Books required more labor and time to produce

Books were more time-consuming and complicated to produce. They were printed in signatures of four, eight, 12, or 16 pages – two or more pages on each side of a sheet that, when folded and cut, presented the text in the proper order for binding.

A bookbinder compiled the signatures and beat them with a heavy hammer to make the sheets lie close. He arranged them on a sewing frame and stitched them together at the back fold with linen thread. As he sewed, he looped the strands around thick hemp cross threads, which created characteristic horizontal ridges across the spine and unified the assembly.

Bookbinder Bruce Plumley uses colonial techniques to bind a book.
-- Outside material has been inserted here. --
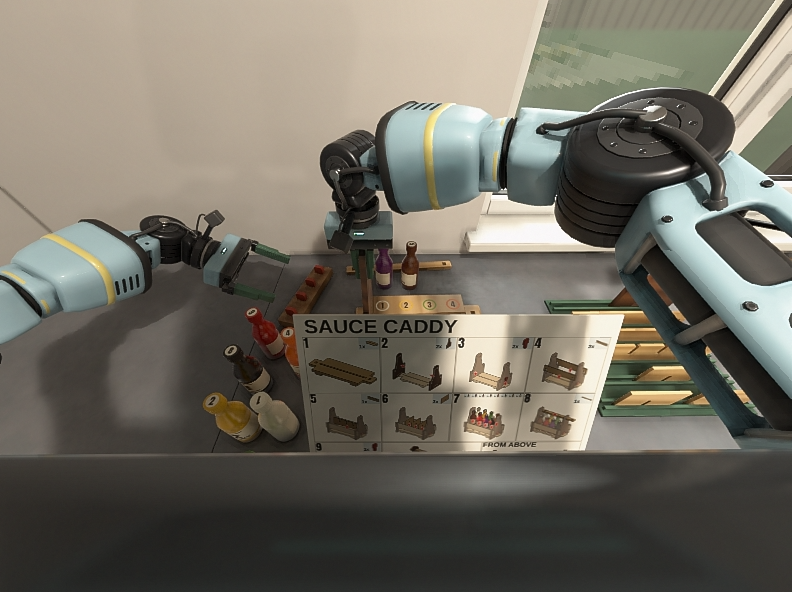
Book covers involved many steps and specialized craftsmanship

Dyed leather was drawn onto boards and glued to heavier endpaper to cover the volume. Sometimes the endpapers were marbled. All of the marbled paper used in Williamsburg seems to have been imported from England, where such work was a craft in itself.

Marbling required a small tank and a mixture of water and a syrupy gum. The marbler dripped vivid watercolors onto the surface and drew special combs across it to create distinctive swirls and eddies. An endpaper was laid on the surface to take up the watercolor, then removed and dried.

The covers of better books were made of fine leather that was tooled, stamped, and decorated with designs sometimes rendered in gold leaf.

In the historic area today, the Printing Office, Post Office, and Bookbindery are located in one area where press trades are interpreted and authentic reproduction items from Parks' reconstructed shop are offered for sale.